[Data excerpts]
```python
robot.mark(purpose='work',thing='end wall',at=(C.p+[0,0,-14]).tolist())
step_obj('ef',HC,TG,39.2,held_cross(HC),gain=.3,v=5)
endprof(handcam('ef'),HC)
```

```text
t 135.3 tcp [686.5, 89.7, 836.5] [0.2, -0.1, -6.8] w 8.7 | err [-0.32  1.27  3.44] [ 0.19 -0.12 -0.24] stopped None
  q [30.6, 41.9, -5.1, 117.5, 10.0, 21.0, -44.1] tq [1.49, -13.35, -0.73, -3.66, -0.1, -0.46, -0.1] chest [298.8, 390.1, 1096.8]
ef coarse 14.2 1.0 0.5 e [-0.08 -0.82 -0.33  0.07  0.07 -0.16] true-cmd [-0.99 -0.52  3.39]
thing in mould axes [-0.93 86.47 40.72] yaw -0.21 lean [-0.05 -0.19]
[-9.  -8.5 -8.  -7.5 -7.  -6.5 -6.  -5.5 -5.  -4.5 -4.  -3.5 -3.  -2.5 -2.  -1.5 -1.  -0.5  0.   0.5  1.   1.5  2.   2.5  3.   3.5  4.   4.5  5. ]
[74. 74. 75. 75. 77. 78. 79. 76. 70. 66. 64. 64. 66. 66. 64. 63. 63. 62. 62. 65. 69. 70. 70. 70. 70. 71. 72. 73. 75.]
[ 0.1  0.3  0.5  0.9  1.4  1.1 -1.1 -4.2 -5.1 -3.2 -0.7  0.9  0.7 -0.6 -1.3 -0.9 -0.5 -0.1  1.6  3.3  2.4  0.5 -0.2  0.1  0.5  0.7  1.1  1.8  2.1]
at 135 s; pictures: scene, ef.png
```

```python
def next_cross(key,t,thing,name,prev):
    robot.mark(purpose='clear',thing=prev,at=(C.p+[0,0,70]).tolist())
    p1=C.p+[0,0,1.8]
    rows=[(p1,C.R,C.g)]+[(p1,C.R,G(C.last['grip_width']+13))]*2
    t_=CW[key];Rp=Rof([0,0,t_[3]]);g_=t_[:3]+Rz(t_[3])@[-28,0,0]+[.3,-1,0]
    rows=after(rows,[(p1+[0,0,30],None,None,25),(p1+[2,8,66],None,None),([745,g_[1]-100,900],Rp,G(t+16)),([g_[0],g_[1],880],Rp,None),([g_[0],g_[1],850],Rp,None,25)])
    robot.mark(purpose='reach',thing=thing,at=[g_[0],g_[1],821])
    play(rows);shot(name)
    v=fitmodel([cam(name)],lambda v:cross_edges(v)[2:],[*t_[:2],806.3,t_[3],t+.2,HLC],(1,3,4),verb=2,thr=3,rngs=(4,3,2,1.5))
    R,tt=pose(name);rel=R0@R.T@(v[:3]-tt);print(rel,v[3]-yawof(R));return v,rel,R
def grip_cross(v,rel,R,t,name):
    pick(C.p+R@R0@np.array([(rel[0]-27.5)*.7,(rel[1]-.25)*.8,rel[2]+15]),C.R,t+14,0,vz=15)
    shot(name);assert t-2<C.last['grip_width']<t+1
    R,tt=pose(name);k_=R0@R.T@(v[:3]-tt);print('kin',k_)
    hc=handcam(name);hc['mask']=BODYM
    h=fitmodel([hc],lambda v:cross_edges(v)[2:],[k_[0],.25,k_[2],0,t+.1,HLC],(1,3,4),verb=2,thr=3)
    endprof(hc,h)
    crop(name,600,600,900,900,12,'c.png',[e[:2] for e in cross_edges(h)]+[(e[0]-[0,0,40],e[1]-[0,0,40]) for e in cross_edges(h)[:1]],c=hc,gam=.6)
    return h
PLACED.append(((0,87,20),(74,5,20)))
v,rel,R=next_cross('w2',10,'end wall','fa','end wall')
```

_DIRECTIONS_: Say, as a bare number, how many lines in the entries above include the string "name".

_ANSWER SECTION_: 9